Rev. Rul. 76-508; 1976-2 C.B. 225

DATED
DOCUMENT ATTRIBUTES
  • Cross-Reference

    26 CFR 1.902-3: Credit for domestic corporate shareholder of a

    foreign corporation (after amendment by Revenue Act of 1962).

    (Also Section 482; 1.482-1.)

  • Code Sections
  • Language
    English
  • Tax Analysts Electronic Citation
    not available
Citations: Rev. Rul. 76-508; 1976-2 C.B. 225

Superseded by Rev. Rul. 92-75 Modified by Rev. Proc. 91-23 Amplified by Rev. Rul. 80-231

Rev. Rul. 76-508 1

Advice has been requested whether, in a situation where income is allocated from a foreign subsidiary corporation to its domestic parent corporation under section 482 of the Internal Revenue Code of 1954, the Internal Revenue Service can reduce the amount of the foreign tax paid by that foreign subsidiary to be used in computing the parent's deemed paid foreign tax credit under section 902.

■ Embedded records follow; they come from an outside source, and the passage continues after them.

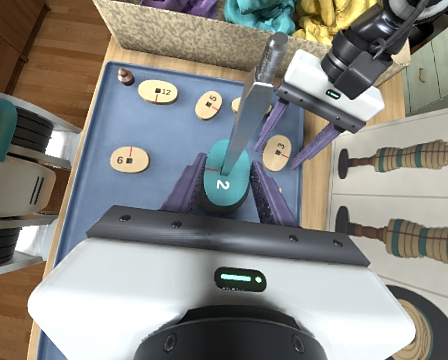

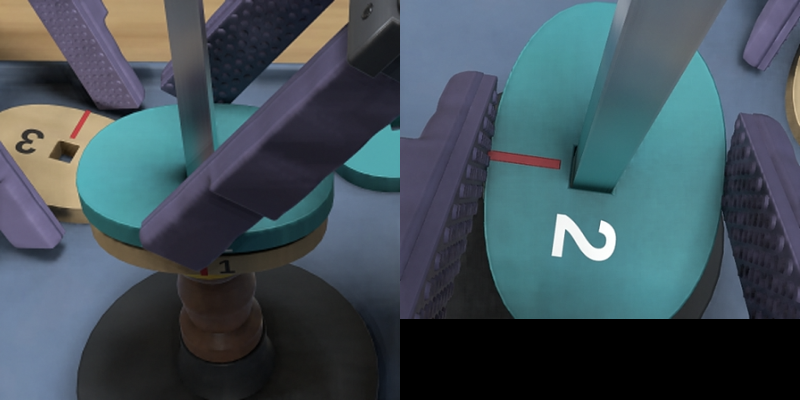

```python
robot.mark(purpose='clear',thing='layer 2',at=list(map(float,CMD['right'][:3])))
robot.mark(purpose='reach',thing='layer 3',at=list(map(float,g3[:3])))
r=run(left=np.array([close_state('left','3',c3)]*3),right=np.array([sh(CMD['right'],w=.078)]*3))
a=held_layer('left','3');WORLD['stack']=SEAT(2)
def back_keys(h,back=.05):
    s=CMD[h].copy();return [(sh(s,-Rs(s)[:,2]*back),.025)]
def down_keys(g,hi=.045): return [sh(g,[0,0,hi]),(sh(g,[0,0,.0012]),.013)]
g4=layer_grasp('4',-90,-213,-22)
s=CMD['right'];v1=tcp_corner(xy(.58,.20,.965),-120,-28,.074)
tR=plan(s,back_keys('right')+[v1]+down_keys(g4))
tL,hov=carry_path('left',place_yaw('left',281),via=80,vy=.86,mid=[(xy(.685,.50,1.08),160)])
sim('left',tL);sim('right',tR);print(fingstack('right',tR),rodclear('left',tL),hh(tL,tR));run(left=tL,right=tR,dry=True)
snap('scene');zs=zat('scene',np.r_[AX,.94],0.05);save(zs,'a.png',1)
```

P, a domestic corporation, owns all of the outstanding capital stock of S, a foreign corporation organized under the laws of foreign country Z. S is not a less developed country corporation within the meaning of section 955(c)(3) of the Code. Both corporations use the calendar year as their taxable year.

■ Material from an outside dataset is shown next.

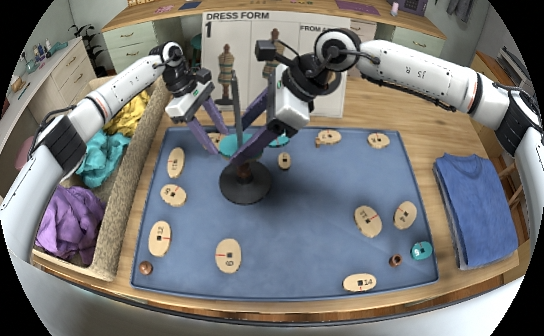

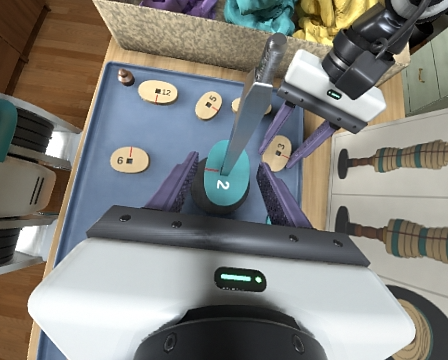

In 1973, P made sales of its products to S at a price below P's cost. In 1975, the Service proposed an allocation of income under section 482 of the Code for 1973 to reflect an arm's length selling price. For 1973, S had paid a country Z income tax on reported income for 30x dollars. Pursuant to the allocation of income under section 482, S's country Z income was reduced by 10x dollars and P's income was increased by the same amount.

P received a dividend from S during 1973 out of its 1973 earnings and profits and claimed a deemed paid foreign tax credit under section 902 of the Code based on the amount of country Z taxes paid by S in 1973 before the allocation. S did not seek a refund of its country Z tax attributable to its income allocated to P under section 482.

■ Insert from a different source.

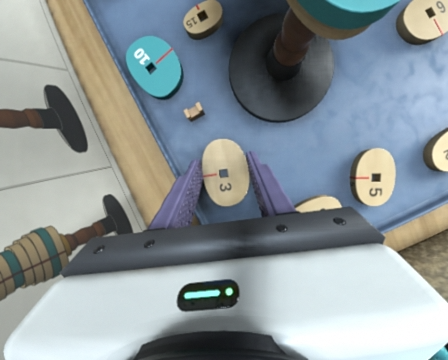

The United States has a tax treaty in force in country Z that provides for consideration between the Competent Authority of the United States and the Competent Authority of country Z. Rev. Proc. 70-18, 1970-2 C.B. 493, sets forth procedures for United States persons to obtain competent authority consideration where the United States or a foreign treaty country proposes or has made an allocation of income and deductions among related parties. P did not request competent authority assistance to coordinate the amount of income tax due to country Z and the United States as a result of the adjustment made under section 482 of the Code.

Section 482 of the Code provides, in part, that in any case of two or more organizations, trades, or businesses owned or controlled directly or indirectly by the same interests, the Secretary of the Treasury or the Secretary's delegate may distribute, apportion, or allocate gross income, deductions, credits, or allowances between or among such organizations, trades, or businesses, if the Secretary or the Secretary's delegate determines that such distribution, apportionment, or allocation is necessary in order to prevent evasion of taxes or clearly to reflect the income of any of such organizations, trades, or businesses.

Section 901 of the Code allows a credit against United States income tax of certain taxpayers for foreign income, war profits, and excess profits taxes paid or accrued or deemed to have been paid or accrued within the taxable year.

Section 902(a)(1) of the Code provides, in general, that a domestic corporation that owns at least 10 percent of the voting stock of a foreign corporation from which it receives dividends in any taxable year that were paid out of accumulated profits shall be deemed to have paid a certain portion of any creditable income tax paid or deemed to have been paid by such foreign corporation to any foreign country or to any possession of the United States on or with respect to such accumulated profits.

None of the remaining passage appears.